Thoughts on the best MkIX kit?  I've only built the Revell (rebox?) MkIX, but have built the Hasegawa MkVIII

Revell IX is a rebox Hasegawa.

 

Given the small rear fuselage on the hase, adding a 2nd pit maybe a hassle.

 

The best 1/48 IX kit is the Eduard,  but check your option carefully, as a post war TR9 may have the teardrop upperwing wing bulges for the later wheels.

2nd option, and cheap, is the ICM, 

 

3 hours ago, Devilfish said:

1) I read in another thread that the front cockpit is 13 inches further forward.

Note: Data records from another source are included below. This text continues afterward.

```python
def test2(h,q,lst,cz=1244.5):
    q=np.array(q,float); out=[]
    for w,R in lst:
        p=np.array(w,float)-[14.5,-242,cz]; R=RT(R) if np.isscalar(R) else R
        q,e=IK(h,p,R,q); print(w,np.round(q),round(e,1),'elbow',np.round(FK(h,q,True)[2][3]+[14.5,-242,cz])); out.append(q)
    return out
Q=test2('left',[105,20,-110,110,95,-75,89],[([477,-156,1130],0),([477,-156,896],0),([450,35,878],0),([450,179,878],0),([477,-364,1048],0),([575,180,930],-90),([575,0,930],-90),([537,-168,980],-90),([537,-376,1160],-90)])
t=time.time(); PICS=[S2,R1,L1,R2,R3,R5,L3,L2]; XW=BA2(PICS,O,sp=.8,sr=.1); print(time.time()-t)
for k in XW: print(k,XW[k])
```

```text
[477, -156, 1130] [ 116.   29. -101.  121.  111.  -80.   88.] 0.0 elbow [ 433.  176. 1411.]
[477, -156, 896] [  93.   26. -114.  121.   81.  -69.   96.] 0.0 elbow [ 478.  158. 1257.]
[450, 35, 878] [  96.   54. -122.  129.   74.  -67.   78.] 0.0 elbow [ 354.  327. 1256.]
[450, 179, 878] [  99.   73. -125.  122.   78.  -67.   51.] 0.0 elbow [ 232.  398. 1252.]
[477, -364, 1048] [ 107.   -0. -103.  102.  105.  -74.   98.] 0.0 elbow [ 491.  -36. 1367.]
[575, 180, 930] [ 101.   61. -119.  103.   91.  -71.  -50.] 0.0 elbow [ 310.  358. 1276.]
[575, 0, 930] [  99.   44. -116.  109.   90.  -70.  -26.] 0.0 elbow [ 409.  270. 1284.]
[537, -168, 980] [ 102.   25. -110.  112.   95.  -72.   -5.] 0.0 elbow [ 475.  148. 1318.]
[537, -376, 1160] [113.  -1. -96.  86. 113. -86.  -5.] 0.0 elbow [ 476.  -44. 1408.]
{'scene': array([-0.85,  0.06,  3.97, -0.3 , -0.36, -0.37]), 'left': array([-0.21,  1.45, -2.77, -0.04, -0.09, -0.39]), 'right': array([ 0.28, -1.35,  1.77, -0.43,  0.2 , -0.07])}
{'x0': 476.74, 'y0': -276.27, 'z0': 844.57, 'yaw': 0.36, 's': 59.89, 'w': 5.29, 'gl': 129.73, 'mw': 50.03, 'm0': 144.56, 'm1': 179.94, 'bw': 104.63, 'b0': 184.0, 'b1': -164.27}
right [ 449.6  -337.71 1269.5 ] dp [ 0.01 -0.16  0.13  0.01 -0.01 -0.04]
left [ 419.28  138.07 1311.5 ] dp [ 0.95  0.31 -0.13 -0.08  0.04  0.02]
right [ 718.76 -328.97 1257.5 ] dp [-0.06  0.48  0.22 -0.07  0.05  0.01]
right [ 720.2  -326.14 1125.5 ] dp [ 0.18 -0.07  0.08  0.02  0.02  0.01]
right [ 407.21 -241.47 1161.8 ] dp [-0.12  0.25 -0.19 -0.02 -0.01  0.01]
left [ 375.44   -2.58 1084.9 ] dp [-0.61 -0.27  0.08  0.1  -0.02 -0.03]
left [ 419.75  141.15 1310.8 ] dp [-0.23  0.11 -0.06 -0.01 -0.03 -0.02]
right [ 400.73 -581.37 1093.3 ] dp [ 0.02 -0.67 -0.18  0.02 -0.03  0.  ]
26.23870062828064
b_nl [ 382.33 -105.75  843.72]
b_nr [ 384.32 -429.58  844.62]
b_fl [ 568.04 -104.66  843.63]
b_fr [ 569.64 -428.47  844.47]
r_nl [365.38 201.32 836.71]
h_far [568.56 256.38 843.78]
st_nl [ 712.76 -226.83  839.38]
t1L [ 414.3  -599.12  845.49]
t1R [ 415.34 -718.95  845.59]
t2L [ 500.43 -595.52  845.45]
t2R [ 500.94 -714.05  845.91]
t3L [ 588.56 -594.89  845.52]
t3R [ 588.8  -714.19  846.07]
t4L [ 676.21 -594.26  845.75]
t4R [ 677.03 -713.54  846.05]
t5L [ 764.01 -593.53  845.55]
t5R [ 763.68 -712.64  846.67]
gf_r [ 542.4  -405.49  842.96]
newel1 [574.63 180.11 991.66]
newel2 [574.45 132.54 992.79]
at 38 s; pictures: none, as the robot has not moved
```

Is this true?

yes, the front cockpit was moved forward,  13 inches sounds about right, but other would know more, or look at photos, the length of the fuel tank cover is known.

3 hours ago, Devilfish said:

2) Is the rear cockpit fully equipped? Ie, the same as the front one?

There will be photos of two seaters about, I don't think it has all the controls, just the main flight ones,  but that is 'best guess' given the narrower fuselage....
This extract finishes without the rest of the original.